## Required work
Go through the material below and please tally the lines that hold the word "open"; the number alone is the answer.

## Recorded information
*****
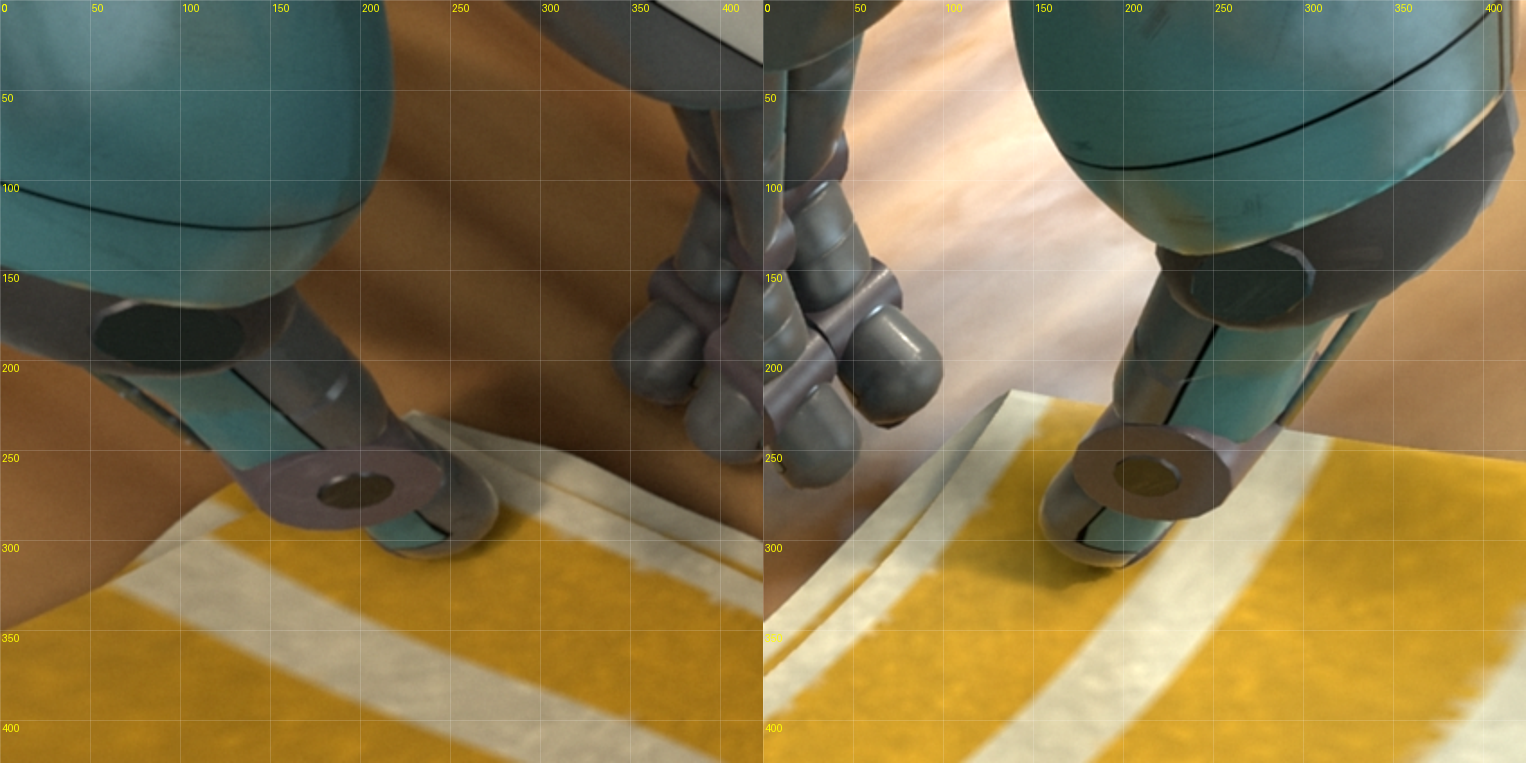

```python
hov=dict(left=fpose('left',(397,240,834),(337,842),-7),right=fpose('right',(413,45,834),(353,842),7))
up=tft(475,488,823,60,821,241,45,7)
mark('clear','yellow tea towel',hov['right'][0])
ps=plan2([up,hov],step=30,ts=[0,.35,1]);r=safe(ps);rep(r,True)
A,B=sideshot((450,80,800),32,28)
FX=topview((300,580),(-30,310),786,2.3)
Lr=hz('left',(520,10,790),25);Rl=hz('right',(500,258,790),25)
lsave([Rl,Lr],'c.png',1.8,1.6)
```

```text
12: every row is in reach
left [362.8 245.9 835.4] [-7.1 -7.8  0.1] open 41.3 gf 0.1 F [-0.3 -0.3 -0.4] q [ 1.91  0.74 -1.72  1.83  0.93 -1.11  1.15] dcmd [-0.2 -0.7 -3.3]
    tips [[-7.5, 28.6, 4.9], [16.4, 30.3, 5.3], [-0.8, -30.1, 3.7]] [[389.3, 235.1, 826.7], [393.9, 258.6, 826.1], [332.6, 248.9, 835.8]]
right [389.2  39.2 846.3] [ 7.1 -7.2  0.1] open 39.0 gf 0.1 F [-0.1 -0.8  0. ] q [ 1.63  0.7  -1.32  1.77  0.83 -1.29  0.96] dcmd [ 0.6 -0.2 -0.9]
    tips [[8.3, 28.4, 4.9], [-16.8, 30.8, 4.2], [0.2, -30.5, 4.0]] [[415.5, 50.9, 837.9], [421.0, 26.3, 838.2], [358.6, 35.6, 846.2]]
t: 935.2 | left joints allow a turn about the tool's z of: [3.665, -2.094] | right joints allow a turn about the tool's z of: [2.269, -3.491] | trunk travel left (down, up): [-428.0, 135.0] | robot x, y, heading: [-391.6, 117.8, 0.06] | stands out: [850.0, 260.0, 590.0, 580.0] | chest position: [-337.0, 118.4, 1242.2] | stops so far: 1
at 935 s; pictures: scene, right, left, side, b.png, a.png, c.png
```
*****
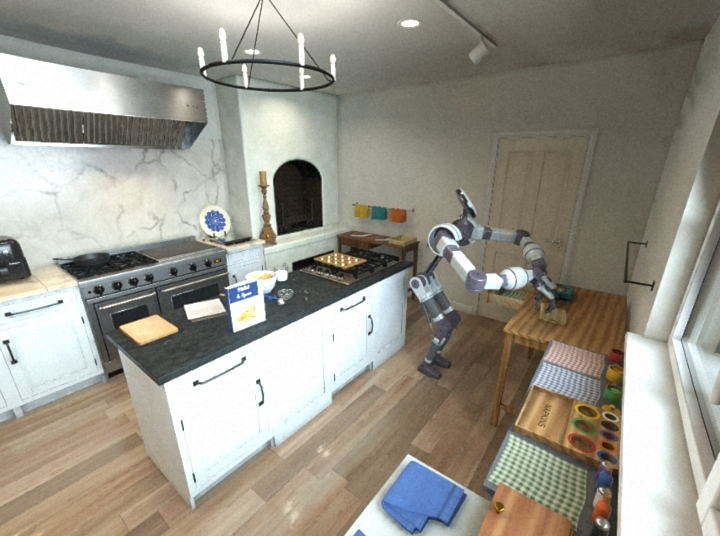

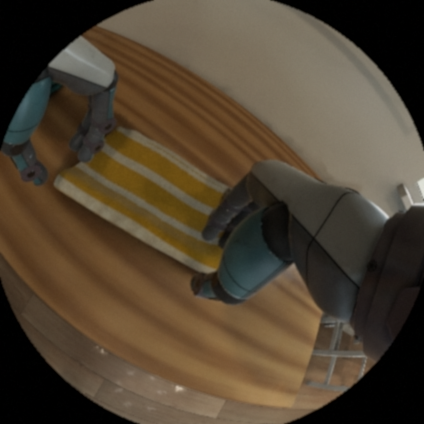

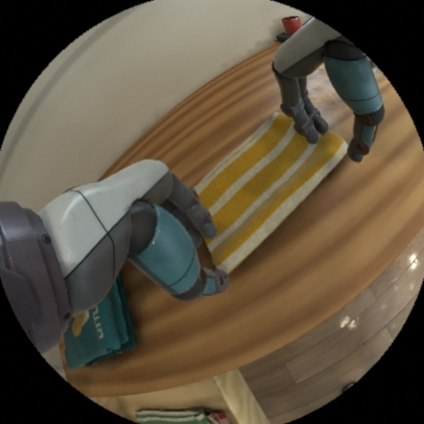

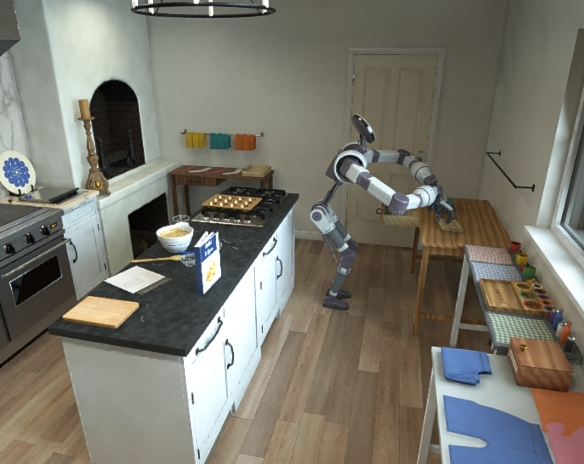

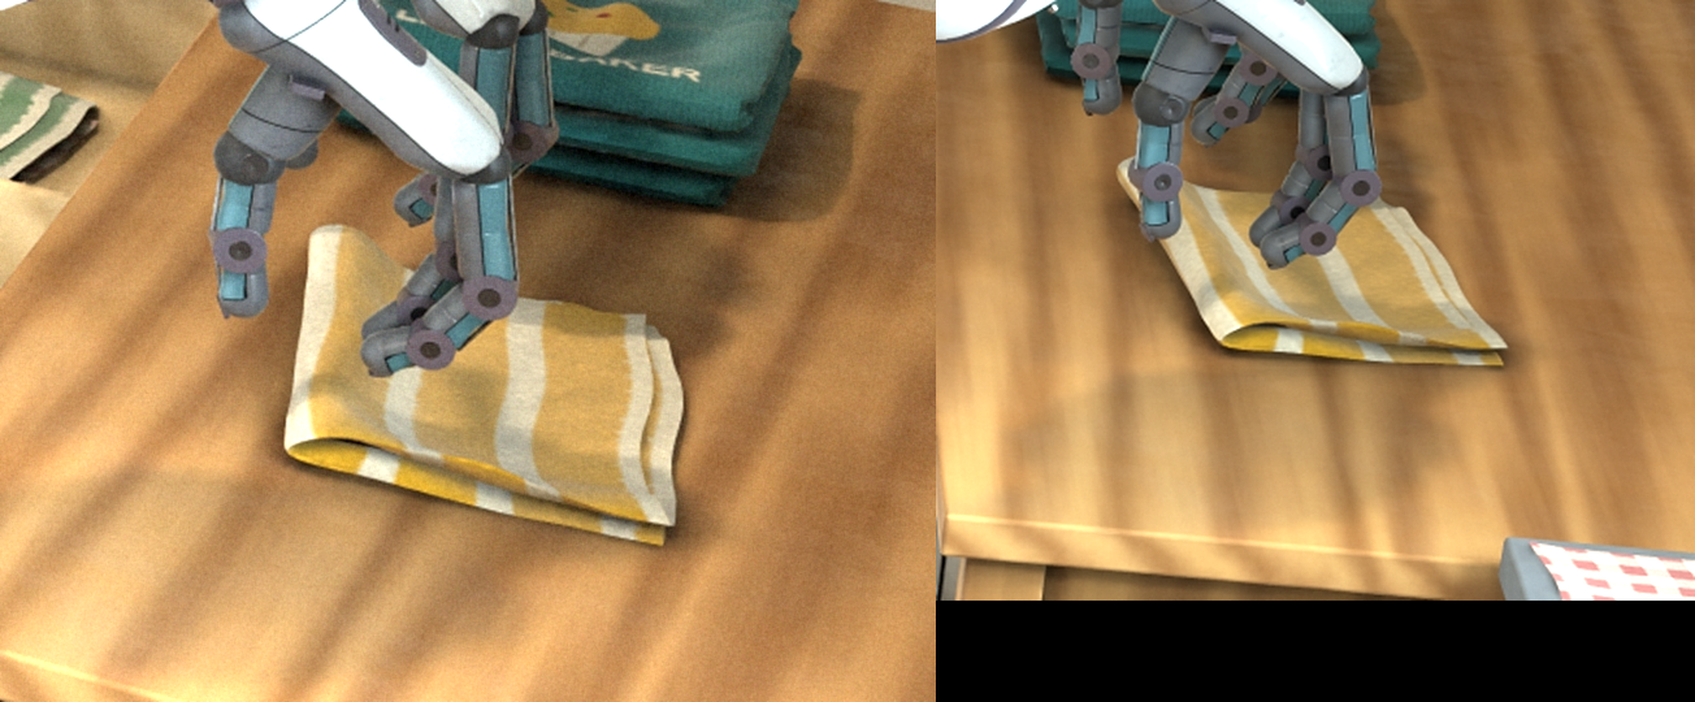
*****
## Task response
2